Most biological processes involve changes through time. Therefore, mathematical equations or models describing such processes involve describing the rate of change of a variable as a function of other variables. Animal or plant population growth, as one example, can usually be expressed as an equation, with the growth rate being a function of time and possibly other variables. Such formulations lead to differential equations.
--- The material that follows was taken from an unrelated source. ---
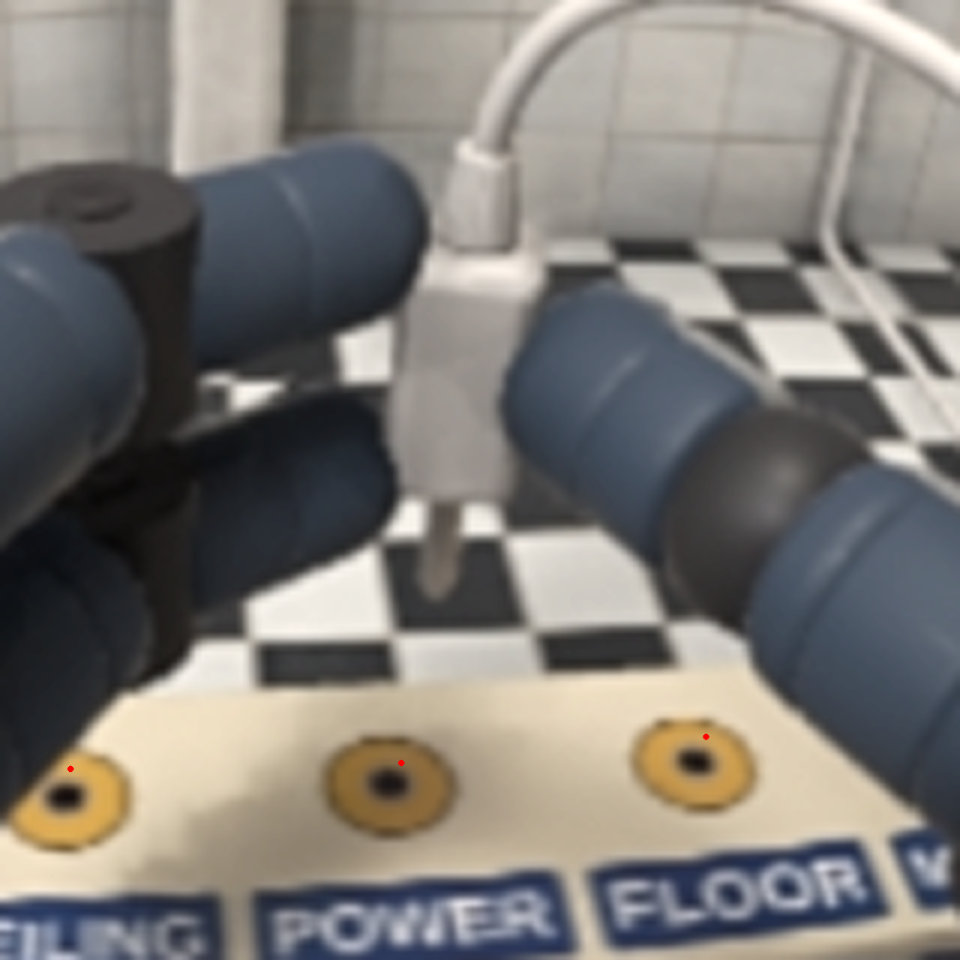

Although differential equations are introduced in a first-year calculus sequence, the detailed study of differential equations generally is included in the fourth or fifth semester of a calculus sequence.

We also advocate that students of wildlife biology take at least one course in computer programming. This coursework should involve writing programs in languages such as Fortran or C, not just using canned packages such as SAS or Excel. The goal is not only to learn the programming language itself, but also to practice defining and solving problems using algorithms, which would benefit students leaning toward either research or management. Additionally, we recommend other courses that emphasize analytic thinking and logic.

Individuals vary in their mathematical inclination. While we encourage everyone to study as much mathematics and statistics as possible, we recognize that not everyone will master calculus and more advanced topics. Some wildlifers will be able to gain a deep appreciation for statistics, others will not. For wildlife students who cannot complete the mathematics coursework outlined above, we recommend they take as many mathematics classes as possible. That should include at least calculus for nonmajors. For statistics coursework they should take at a minimum the introductory probability and statistics course mentioned above. They also can take courses in sampling methods, experimental design, and applied regression analysis, which sometimes are offered for students lacking a calculus background.